US 12,405,660 B2
Gaze estimation using one or more neural networks
Michael Stengel, Cupertino, CA (US); Morgan McGuire, Waterloo (CA); Alexander Majercik, San Francisco, CA (US); and David Luebke, Charlottesville, VA (US)
Assigned to NVIDIA Corporation, Santa Clara, CA (US)
Filed by Nvidia Corporation, Santa Clara, CA (US)
Filed on May 11, 2020, as Appl. No. 16/872,069.
Prior Publication US 2021/0350550 A1, Nov. 11, 2021
Int. Cl. G06K 9/00 (2022.01); G06F 3/01 (2006.01); G06N 3/08 (2023.01); G06T 7/246 (2017.01); G06T 7/70 (2017.01); G06V 10/82 (2022.01); G06V 20/20 (2022.01); G06V 40/19 (2022.01)

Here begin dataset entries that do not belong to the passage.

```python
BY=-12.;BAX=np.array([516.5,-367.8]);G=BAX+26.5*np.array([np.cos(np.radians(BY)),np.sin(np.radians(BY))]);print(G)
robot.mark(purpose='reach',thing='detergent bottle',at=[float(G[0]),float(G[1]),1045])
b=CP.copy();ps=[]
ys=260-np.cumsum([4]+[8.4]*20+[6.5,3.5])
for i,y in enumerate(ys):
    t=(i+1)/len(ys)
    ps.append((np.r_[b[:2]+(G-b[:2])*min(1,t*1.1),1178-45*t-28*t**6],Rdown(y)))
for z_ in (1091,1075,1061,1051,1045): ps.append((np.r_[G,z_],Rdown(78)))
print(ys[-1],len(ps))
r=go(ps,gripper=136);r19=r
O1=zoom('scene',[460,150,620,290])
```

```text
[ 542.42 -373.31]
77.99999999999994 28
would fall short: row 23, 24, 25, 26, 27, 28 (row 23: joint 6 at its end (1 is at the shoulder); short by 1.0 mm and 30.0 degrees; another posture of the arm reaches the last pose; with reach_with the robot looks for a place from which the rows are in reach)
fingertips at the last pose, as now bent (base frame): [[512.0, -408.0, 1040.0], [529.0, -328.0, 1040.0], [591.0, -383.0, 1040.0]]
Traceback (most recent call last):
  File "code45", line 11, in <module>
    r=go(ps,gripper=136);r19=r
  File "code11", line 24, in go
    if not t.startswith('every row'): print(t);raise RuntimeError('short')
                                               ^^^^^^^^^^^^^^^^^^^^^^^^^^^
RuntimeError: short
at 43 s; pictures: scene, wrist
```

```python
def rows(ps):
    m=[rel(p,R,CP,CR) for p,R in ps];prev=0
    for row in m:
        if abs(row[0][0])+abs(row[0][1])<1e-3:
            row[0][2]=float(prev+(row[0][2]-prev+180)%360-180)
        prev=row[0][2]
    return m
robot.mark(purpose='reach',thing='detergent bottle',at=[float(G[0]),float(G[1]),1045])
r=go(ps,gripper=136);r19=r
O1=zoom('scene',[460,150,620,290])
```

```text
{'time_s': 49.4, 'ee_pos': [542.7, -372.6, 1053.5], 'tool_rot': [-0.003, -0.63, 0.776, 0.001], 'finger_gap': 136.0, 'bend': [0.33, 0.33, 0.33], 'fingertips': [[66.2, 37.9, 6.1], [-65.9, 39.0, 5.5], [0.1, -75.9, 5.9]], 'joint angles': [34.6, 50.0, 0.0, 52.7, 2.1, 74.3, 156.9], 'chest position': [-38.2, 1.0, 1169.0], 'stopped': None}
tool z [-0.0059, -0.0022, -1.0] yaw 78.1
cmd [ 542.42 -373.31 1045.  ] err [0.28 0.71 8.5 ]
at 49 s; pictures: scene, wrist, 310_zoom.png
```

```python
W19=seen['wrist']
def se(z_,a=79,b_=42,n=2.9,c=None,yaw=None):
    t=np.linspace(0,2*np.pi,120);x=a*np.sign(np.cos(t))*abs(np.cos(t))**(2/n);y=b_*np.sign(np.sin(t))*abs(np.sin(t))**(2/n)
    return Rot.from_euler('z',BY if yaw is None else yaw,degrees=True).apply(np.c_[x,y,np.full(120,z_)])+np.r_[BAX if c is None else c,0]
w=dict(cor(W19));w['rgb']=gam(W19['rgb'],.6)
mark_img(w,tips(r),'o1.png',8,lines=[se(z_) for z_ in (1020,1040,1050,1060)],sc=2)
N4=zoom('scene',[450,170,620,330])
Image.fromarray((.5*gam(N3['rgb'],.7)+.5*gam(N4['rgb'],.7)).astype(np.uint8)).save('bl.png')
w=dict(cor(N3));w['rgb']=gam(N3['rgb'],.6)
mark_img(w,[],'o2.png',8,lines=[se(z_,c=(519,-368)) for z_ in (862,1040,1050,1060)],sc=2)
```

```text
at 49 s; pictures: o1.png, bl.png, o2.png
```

CPC G06F 3/013 (2013.01) [G06N 3/08 (2013.01); G06T 7/246 (2017.01); G06T 7/70 (2017.01); G06V 10/82 (2022.01); G06V 20/20 (2022.01); G06V 40/19 (2022.01); G06T 2207/10016 (2013.01); G06T 2207/20081 (2013.01); G06T 2207/20084 (2013.01); G06T 2207/30201 (2013.01)] 31 Claims
OG exemplary drawing
 
1. One or more processors, comprising:
circuitry to use an amount by which a first image has changed from a second image to select whether to use one or more first portions of one or more neural networks to generate a coarse estimate of a location of one or more pupils within the first image, wherein one or more second portions of the one or neural networks are used to generate a fine estimate of the location of the one or more pupils within the first image using a prior estimate from the second image when the amount is below a threshold amount.